I've tried making a program to send an ATA STANDBY command directly to the hard disk, but the problem is that this method doesn't inform the system, and hence whenever the system needs to flush the cache, it'll wake up the hard disk again. How do I tell the system to do this for me? (If the system does it, it'll save up the cache and "burst" the data when it gets too large, instead of writing in small increments.)

(The entire point here is to do this directly, not by changing the system-wide spin-down timeout to a 1-second period and waiting for the disk to spin down. I need a function I can call at a specific moment in time when I'm using my laptop, not something generic that doesn't suit 95% of situations.)

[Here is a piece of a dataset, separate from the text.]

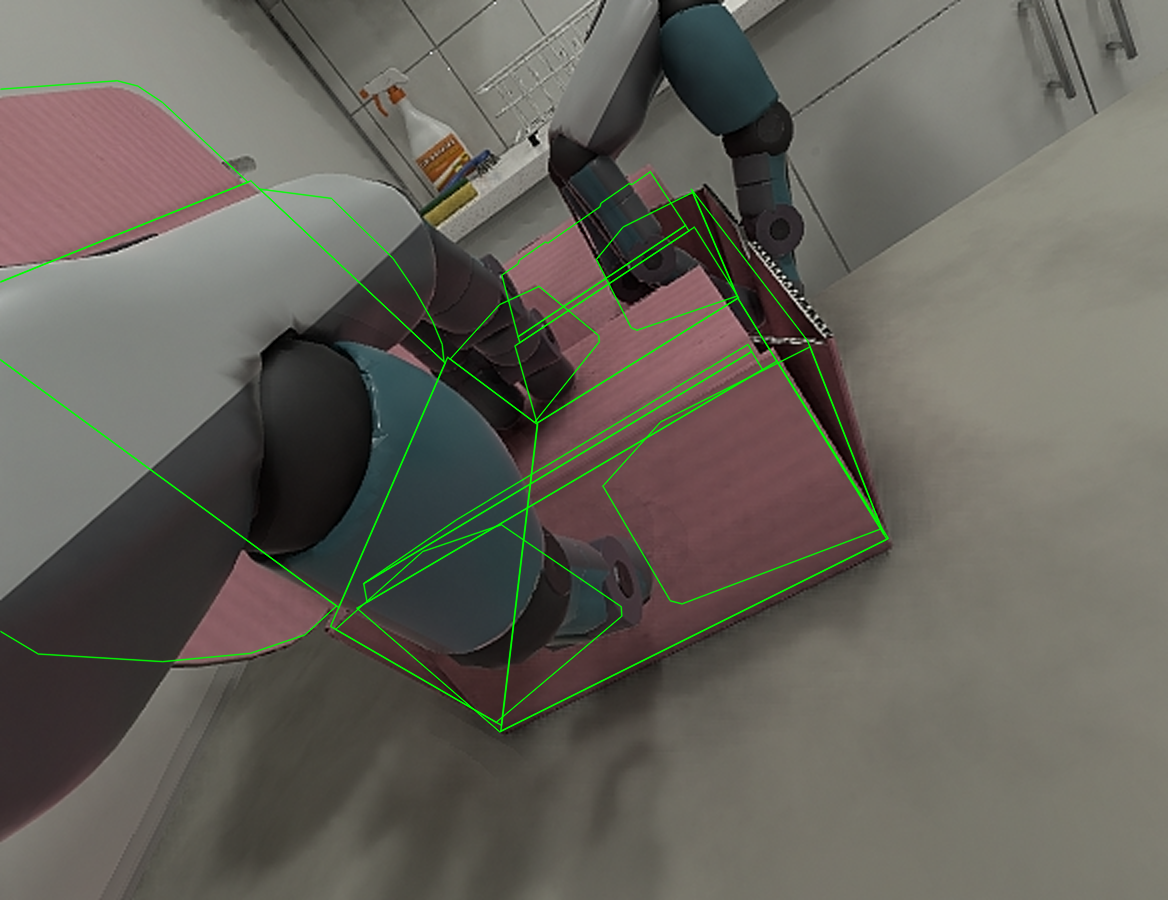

How far I've gotten so far:

I have a feeling that PoCallDriver and IRP_MJ_POWER might be useful for this, but I have very limited kernel-mode programming experience (and pretty much zero driver experience) so I really have no idea.


Please read:

Update:

People seem to be repeatedly mentioning the solutions that I have already mentioned do not work. Like I said above, I've already tried "hacky" solutions that change the timeout value or that directly issue the drive a command, and the entire reason I've asked this question here is that those did not do what I needed. Please read the entire question (especially paragraphs 2 and 3) before repeating what I've already said inside your answers -- that's the entire difficulty in the question.


More info:

I've found this document about Disk Idle Detection to be useful, but my answer isn't in there. It states that the Power Manager sends an IRP to the disk driver (hence why I suspect IRP_MJ_POWER to be useful), but I have no idea how to use the information.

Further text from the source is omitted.